HIV continues to be a major global public health issue, having claimed more than 35 million lives. In 2017, 940 000 people died from HIV-related causes globally. There were approximately 36.9 million people living with HIV at the end of 2017 with 1.8 million people becoming newly infected in 2017 globally.

 

To support continuing research into HIV we have developed a panel of recombinant gp120 proteins for different strains of HIV.

HIV background

Human immunodeficiency virus (HIV) is an enveloped single stranded virus that is a member of the genus Lentivirus in the family Retroviridae. Two types of HIV are recognised: HIV-type 1, which is responsible for most HIV infections globally and HIV-type 2, which is restricted to some regions of Africa. In 2016, it was estimated that 36.7 million people worldwide were living with HIV infection (UNAIDS factsheet).

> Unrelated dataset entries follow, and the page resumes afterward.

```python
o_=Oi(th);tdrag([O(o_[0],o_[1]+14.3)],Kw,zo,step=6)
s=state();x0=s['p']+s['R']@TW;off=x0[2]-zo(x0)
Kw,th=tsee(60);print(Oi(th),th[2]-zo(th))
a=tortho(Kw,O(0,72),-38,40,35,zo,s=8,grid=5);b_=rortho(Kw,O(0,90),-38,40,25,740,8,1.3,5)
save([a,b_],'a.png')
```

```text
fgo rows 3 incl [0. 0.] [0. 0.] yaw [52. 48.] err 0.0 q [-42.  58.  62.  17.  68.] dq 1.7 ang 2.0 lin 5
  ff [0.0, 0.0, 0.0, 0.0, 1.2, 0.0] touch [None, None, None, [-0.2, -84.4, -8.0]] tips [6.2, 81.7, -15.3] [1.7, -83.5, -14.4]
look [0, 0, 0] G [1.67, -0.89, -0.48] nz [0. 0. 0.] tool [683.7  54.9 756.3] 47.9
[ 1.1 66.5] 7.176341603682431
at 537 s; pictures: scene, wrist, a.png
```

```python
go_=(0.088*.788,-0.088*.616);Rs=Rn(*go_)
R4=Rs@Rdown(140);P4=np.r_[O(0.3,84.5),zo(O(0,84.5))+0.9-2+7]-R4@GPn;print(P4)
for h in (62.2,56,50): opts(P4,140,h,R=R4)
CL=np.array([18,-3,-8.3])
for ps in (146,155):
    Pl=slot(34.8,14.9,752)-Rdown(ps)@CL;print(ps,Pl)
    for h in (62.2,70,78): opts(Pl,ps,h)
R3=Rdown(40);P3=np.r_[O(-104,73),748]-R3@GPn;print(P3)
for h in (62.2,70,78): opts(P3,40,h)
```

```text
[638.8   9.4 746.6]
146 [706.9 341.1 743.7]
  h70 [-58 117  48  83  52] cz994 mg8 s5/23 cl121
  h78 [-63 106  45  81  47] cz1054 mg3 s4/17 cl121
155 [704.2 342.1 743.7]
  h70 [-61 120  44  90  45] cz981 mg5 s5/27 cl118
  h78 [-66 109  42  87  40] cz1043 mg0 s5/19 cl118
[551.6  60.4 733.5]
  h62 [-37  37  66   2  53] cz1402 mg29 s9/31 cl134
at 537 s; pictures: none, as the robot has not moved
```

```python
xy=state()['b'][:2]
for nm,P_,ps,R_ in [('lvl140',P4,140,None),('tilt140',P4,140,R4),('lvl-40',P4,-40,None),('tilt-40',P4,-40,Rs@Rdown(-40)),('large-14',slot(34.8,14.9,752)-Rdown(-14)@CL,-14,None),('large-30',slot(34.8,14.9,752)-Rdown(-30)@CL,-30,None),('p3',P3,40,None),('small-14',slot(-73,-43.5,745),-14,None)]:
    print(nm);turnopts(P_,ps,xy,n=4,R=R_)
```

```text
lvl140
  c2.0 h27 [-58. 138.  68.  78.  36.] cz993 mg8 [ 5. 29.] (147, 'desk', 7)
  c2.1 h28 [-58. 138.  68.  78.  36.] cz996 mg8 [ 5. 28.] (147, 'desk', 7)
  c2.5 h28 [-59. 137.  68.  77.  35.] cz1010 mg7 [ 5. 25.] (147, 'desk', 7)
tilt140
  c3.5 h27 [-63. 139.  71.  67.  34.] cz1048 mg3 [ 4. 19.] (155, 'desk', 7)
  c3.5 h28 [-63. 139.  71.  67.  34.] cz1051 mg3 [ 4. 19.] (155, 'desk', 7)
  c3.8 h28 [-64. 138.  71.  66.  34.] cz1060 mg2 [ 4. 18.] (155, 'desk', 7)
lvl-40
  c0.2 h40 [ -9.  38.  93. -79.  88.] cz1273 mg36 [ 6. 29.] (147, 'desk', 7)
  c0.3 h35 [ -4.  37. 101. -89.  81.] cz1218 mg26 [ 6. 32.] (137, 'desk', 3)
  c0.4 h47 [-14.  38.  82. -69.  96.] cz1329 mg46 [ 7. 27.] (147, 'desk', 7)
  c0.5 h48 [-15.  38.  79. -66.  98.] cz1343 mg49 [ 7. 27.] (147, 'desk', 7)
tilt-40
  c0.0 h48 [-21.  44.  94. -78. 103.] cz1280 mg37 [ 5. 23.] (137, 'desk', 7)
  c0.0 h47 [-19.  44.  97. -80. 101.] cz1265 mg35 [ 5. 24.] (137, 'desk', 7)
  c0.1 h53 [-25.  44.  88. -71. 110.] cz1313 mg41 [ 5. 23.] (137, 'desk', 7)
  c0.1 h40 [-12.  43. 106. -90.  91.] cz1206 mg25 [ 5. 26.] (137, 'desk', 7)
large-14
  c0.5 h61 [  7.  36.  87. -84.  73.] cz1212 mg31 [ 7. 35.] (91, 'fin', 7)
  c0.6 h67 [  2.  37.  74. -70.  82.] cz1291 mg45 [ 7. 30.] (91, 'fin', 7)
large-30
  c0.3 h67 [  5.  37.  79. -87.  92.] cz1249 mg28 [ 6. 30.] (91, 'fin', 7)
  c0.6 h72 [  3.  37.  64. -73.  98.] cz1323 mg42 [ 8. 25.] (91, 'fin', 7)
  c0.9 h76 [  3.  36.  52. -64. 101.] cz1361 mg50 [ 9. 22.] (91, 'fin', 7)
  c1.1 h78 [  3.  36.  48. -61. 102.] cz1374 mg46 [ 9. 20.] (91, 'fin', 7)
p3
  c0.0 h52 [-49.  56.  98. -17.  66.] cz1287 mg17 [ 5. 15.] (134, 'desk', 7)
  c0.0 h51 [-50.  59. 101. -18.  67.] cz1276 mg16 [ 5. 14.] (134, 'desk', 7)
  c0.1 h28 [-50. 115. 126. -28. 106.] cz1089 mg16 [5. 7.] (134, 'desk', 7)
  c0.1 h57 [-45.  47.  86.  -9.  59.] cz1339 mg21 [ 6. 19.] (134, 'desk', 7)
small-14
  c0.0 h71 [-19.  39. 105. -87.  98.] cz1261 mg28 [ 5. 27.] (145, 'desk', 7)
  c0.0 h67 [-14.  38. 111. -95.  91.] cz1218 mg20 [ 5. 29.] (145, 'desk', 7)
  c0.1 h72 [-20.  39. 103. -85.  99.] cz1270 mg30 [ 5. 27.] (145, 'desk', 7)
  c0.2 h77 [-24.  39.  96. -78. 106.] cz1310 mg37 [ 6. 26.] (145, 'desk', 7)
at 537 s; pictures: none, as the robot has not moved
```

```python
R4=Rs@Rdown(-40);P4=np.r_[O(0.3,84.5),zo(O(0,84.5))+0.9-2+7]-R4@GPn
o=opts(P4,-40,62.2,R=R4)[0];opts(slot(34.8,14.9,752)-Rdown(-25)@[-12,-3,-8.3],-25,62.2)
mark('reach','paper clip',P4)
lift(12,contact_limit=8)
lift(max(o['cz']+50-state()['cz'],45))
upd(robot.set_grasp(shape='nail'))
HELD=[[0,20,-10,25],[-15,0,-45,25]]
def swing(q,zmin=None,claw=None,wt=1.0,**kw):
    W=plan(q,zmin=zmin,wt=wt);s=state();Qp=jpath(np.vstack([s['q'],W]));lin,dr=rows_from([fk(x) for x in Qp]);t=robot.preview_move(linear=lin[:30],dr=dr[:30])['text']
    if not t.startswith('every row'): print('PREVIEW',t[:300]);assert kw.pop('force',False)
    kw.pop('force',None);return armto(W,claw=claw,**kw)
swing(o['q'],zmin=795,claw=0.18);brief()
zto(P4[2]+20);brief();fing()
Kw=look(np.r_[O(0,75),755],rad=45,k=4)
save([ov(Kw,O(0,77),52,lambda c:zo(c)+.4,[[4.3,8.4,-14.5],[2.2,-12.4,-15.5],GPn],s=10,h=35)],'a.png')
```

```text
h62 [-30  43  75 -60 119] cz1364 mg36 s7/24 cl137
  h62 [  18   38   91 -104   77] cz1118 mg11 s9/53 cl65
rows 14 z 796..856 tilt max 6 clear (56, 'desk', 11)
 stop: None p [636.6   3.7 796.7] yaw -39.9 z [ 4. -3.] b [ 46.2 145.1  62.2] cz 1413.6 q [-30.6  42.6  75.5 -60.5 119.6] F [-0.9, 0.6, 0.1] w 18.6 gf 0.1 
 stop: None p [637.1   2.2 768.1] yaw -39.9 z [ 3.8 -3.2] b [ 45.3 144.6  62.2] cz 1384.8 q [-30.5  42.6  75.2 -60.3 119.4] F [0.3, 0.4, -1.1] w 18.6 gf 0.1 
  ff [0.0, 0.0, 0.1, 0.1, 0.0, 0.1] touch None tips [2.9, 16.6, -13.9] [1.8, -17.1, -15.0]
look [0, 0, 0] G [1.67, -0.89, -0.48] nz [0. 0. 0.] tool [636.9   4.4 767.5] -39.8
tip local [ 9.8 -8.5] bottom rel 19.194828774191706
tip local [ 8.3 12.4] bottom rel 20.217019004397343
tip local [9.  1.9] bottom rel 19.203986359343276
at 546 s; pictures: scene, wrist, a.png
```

HIV-1 viruses may be further divided into groups, being M, N, O and P. The HIV-1 group M viruses predominate and are responsible for the AIDS pandemic. Within the M group of HIV-1 there are a number of genetically distinct sub-types (also known as clades). Different subtypes can also combine genetic material to form a hybrid virus or “circulating recombinant form (CRF)”. Subtype B is the most common in the Americas and Western Europe, whilst subtype C is the predominant form in Africa and India. Most research has been carried out into subtype B, although it accounts for only around 12% of infections worldwide.

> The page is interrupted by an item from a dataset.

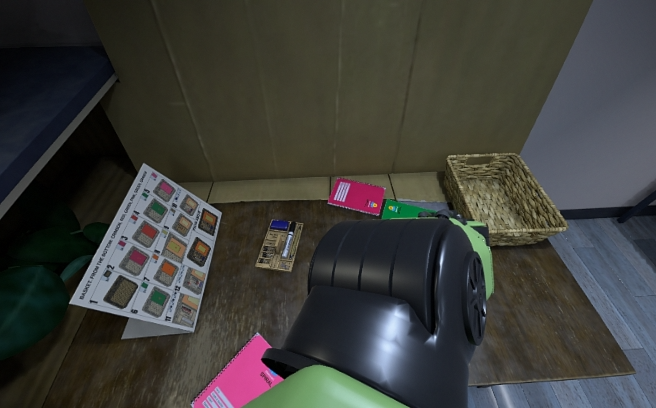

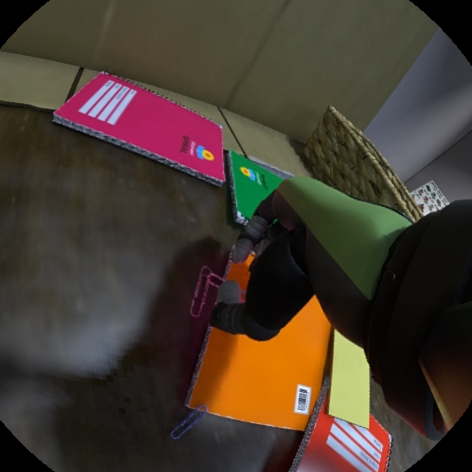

Human Immunodeficiency Virus is transmitted from person-to-person through contact with contaminated blood, seminal fluid, vaginal secretions, rectal fluids and breast milk. HIV particles can be detected in the blood 10-12 days after infection. Characteristics of HIV infection vary and may include flu-like symptoms, fever, arthralgia, lymphadenopathy, pharyngitis, weight loss and general malaise. An asymptomatic phase follows the acute phase of HIV infection. During this phase, the effects of HIV infection continue resulting in a decrease in CD4+ T-cell populations and impairment of the immune system. Seroconversion is estimated to occur between 3- 5 weeks after infection. (Fanales-Belasio, E. et al).

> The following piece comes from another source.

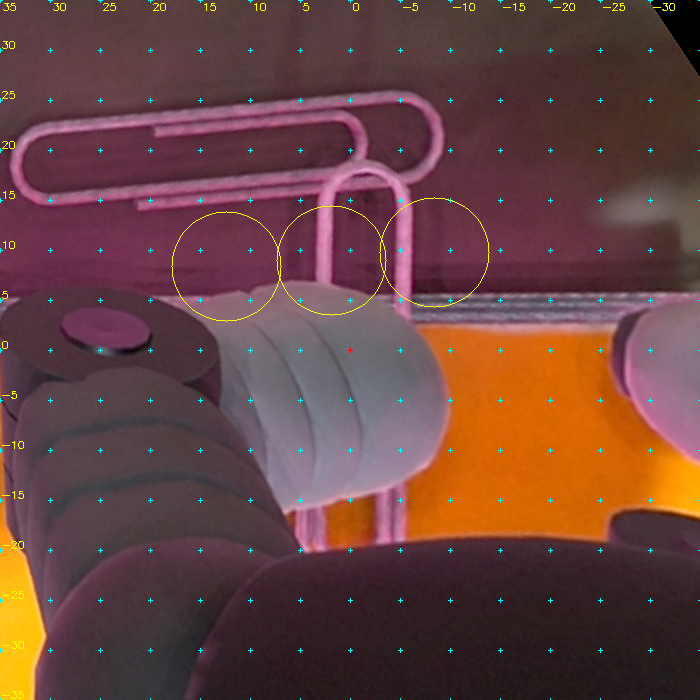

HIV targets cells of the hosts immune system including circulating host T-cells, precursor T-cells in the bone marrow and thymus, dendritic cells, macrophages and monocytes, eosinophils and microglia cells in the central nervous system. The HIV gp120 envelope glycoprotein enables the virus to enter host target cells by interacting with CD4, a cell surface glycoprotein. Chemokine receptors have also been identified, primarily CXCR4 and CCR5, which act as co-receptors for viral entry (Wilen, C.B. et al).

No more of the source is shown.